ASGCT Symposium Catalyzes Discussions to Expand Reach of Gene Therapy in India

Savita Rangarajan, MD, and Jayandharan Rao, PhD - October 19, 2021

The goal of the Oct. 9 event was to explore how to facilitate gene therapy clinical research to ultimately expand patient access to therapies in India in the future.

As part of its partnered educational events to address the challenges and opportunities in developing gene therapies in middle-income countries, ASGCT hosted Clinical Gene Therapy: ASGCT Indo-UK Symposium on October 9, a free virtual program for researchers and other stakeholders in India.

Planned by ASGCT’s Global Outreach Committee and held in collaboration with patient advocacy groups, professional associations, and academic institutions in India, the goal of the event was to discuss how to facilitate gene therapy clinical research as a step toward expanding patient access to these therapies in the country for the future.

India developed regulatory guidelines for gene therapy clinical trials in 2019, according to Geeta Jotwani, PhD, deputy director general at the Indian Council of Medical Research. Jotwani noted that these guidelines provide a framework to enable preclinical research guidance, manufacturing, and quality assurance for the initiation of gene therapy clinical trials while providing needed regulatory oversight. Some remaining regulatory needs include the development of disease-specific guidelines and streamlining the role of multiple regulatory authorities to facilitate the trials.

Indigenous gene therapy clinical trials are planned in the near future, but a CAR T-cell therapy trial in India has dosed five patients, according to Vikram Mathews, MD, professor in the department of hematology at Christian Medical College, Vellore. Mathews outlined specific requirements for site readiness for clinical trials and for a decentralized system for product manufacturing. He also provided an overview of the status of CAR-T cell therapies in the country. Persis Amrolia, PhD, talked about his journey thus far in CAR T cells for childhood ALL and ongoing work to address some of the issues encountered.

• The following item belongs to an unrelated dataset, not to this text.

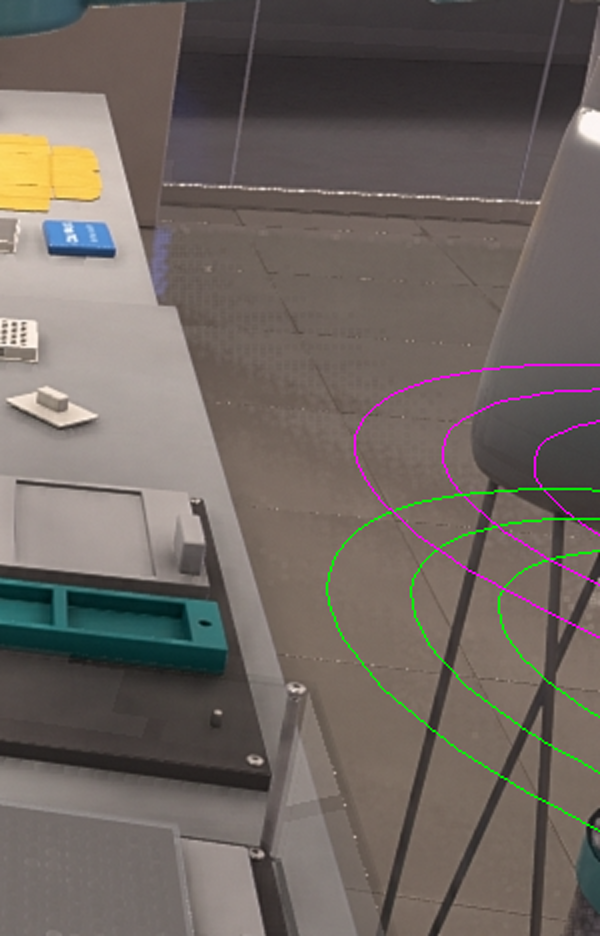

Jayandharan G. Rao, PhD, from IIT-Kanpur, stated that indigenous vector manufacturing is needed to promote local initiatives. Rao gave the example of pre-clinical studies carried out successfully in India where several indigenous technologies were developed for potential treatment of Leber congenital amaurosis, hemophilia and hepatocellular carcinoma. Federico Mingozzi, PhD, chief scientific officer at Spark Therapeutics, observed that biotechnology companies with early phase trials need to be able to follow subjects closely in almost real time, so they often need to have dosing sites close to them or where they have a close connection with the trial site. Early phase development may therefore be more likely to be indigenous, while there could be more opportunity for collaboration with multinational companies in later-phase trials.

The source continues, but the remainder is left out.